SOUTH KOREA

Ewha University role scrutinised by corruption hearing
South Korea’s National Assembly last week focused on the role of the prestigious Ewha Womans University as part of its fourth round of hearings into an influence peddling scandal surrounding embattled South Korean President Park Geun-hye.In an unprecedented move, on 9 December members of the assembly voted overwhelmingly to impeach Park over the wider scandal that had sparked huge protests in the country over several weeks.
Since early December the assembly has held four rounds of hearings, to gather evidence on whether Park’s close confidante Choi Soon-Sil used her friendship with Park to influence policy and wrongly secure millions of dollars in funding for her foundations from South Korean conglomerates.
The scandal engulfed Ewha University after it was alleged that Choi Soon-sil’s daughter Chung Yoo-ra received special treatment to be admitted under special rules for sports stars, and that professors at Ewha had given Chung undeserved grades, including for unsubmitted assignments.
After several weeks of investigation into Ewha, the Ministry of Education said on 18 November that Chung’s place at the university should be revoked after finding that the university had manipulated admissions rules to give her a place, and given her overly generous grades, allegedly because of pressure from her mother.
The former president of Ewha University, Choi Kyung-hee, who had been forced to resign from the university in October because of the scandal, was defiant as she faced lawmakers during the parliamentary hearing on Thursday, lawmakers said.
Denials
Despite the education ministry’s findings, lawmakers said Choi Kyung-hee, as well as Kim Kyung-Sook, a former dean of Ewha’s College of Science and Industry Convergence, and Namkung Gon, the university’s former admissions officer, all refused to take any responsibility for the Chung case.
They defended their actions to the hilt, according to radio broadcasts on the hearing.
The questioning lasted several hours but the former Ewha professors and administrators did not concede any wrongdoing. “The university [Ewha] carried out a probe into the matter and found there was no systemic preferential treatment for Chung,” Choi Kyung-hee told lawmakers.
"As the former president, I am very sorry that such things happened during my tenure.
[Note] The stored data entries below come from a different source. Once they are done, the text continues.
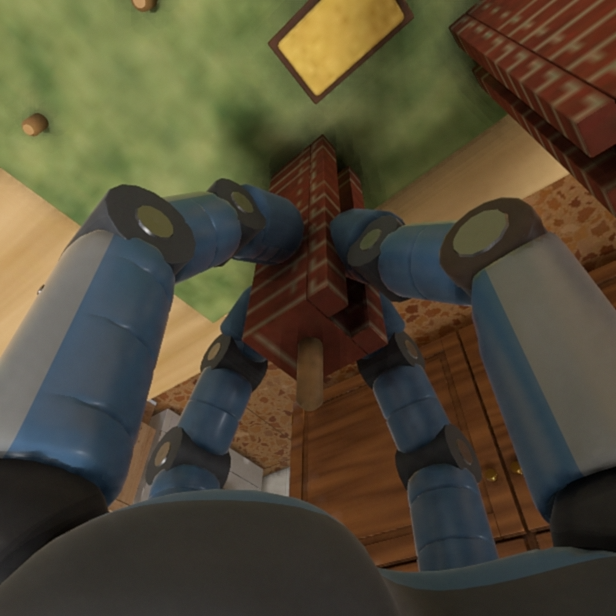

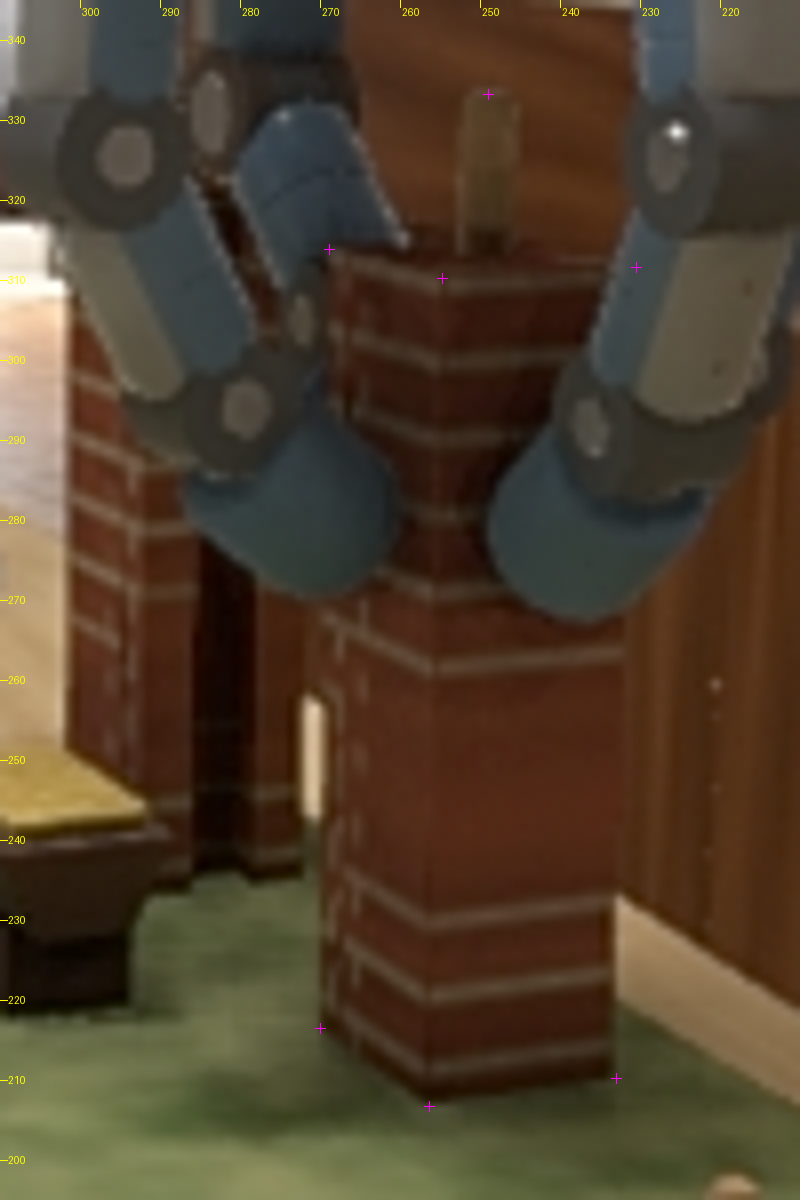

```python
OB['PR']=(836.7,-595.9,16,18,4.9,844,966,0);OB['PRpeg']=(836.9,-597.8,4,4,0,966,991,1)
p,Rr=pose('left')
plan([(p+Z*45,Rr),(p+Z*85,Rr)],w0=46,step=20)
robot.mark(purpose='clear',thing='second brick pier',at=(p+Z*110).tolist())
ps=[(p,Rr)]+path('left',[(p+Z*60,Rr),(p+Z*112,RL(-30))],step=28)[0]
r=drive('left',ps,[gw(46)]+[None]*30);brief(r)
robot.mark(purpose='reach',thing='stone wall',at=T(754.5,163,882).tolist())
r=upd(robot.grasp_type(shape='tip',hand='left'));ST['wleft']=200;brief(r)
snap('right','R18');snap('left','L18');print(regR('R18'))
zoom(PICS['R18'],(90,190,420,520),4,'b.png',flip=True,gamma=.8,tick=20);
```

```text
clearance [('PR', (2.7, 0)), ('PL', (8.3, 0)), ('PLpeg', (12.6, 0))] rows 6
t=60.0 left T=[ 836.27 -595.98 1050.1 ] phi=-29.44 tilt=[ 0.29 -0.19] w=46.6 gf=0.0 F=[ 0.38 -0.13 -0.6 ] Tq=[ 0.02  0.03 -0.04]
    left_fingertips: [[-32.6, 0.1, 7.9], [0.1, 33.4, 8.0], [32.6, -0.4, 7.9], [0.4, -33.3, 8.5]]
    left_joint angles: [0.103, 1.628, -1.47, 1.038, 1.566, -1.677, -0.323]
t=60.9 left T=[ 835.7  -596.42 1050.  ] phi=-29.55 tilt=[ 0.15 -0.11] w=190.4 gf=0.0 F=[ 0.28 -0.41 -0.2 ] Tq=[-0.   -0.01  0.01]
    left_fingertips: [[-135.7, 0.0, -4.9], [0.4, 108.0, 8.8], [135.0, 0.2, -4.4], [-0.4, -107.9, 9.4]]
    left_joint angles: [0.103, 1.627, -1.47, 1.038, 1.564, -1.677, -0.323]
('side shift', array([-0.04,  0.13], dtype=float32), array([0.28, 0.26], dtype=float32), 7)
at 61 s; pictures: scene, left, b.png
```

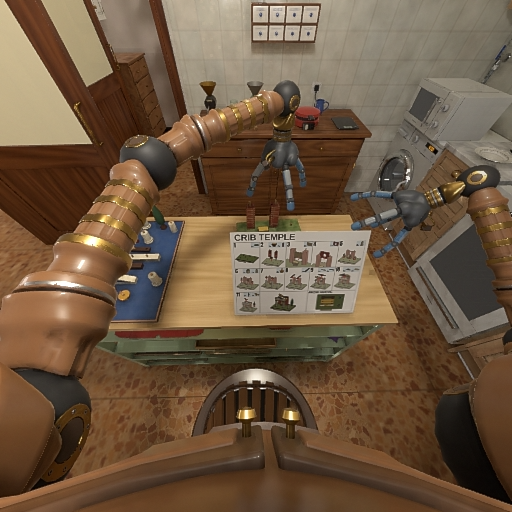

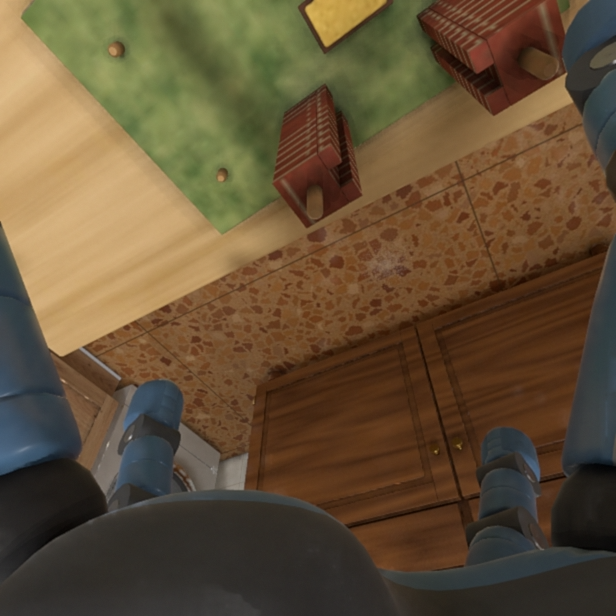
I have nothing to say, and I am terribly sorry," she said.
During probing questions on whether Choi Soon-sil exerted influence on the university, the former Ewha University president acknowledged that she had met Chung and her mother at the university in late 2015 but said she could not recall whether they complained about a professor for giving Chung a low grade.
During questioning Kim denied she had pressed other professors at Ewha to give Chung preferential treatment, even though another university official had told the ministry investigation he had received an order from the former admissions officer to admit Chung. Kim added during the hearing that giving grades was the right of professors.
An editorial published in Korea JoongAng Daily newspaper on Friday expressed amazement at the reactions of the former Ewha professors during the hearing.
“They were hell bent on defending themselves and not taking any responsibility for their shady actions a year ago. The hearing has raised serious questions about the extension of corruption in education circles,” the newspaper said.
Summons
The fifth parliamentary hearing on the scandal will be held this coming week. Lawmakers have summoned Choi Soon-sil for a second time, after she refused to appear at an earlier hearing, citing health issues.
Chung, 20, who also had her high school graduation annulled by the education office in Seoul after her grades and attendance records were found to have been fabricated and that she had not fulfilled the requirements to graduate, has been in Germany on leave of absence from Ewha since before the scandal broke. Her lawyer has said she will attend the hearings if summoned.
In a bid to avoid expulsion from the university, it emerged that she had applied to Ewha on 31 October to give up her place after the scandal broke but before the ministry investigation was completed, the university revealed in November.
However, the ministry had advised the university not to process the request until after the investigation, which itself recommended expulsion.
Some 17 professors and staff at Ewha, including Kim and Choi Kyung-hee are also being investigated separately by public prosecutors who ordered raids on the residences of Kim, Choi and Namkung in late November following raids on Ewha on 22 November.
“As we are investigating the Ewha case, Chung Yoo-ra will be questioned at some point,” a prosecution official said recently, declining to give a possible date.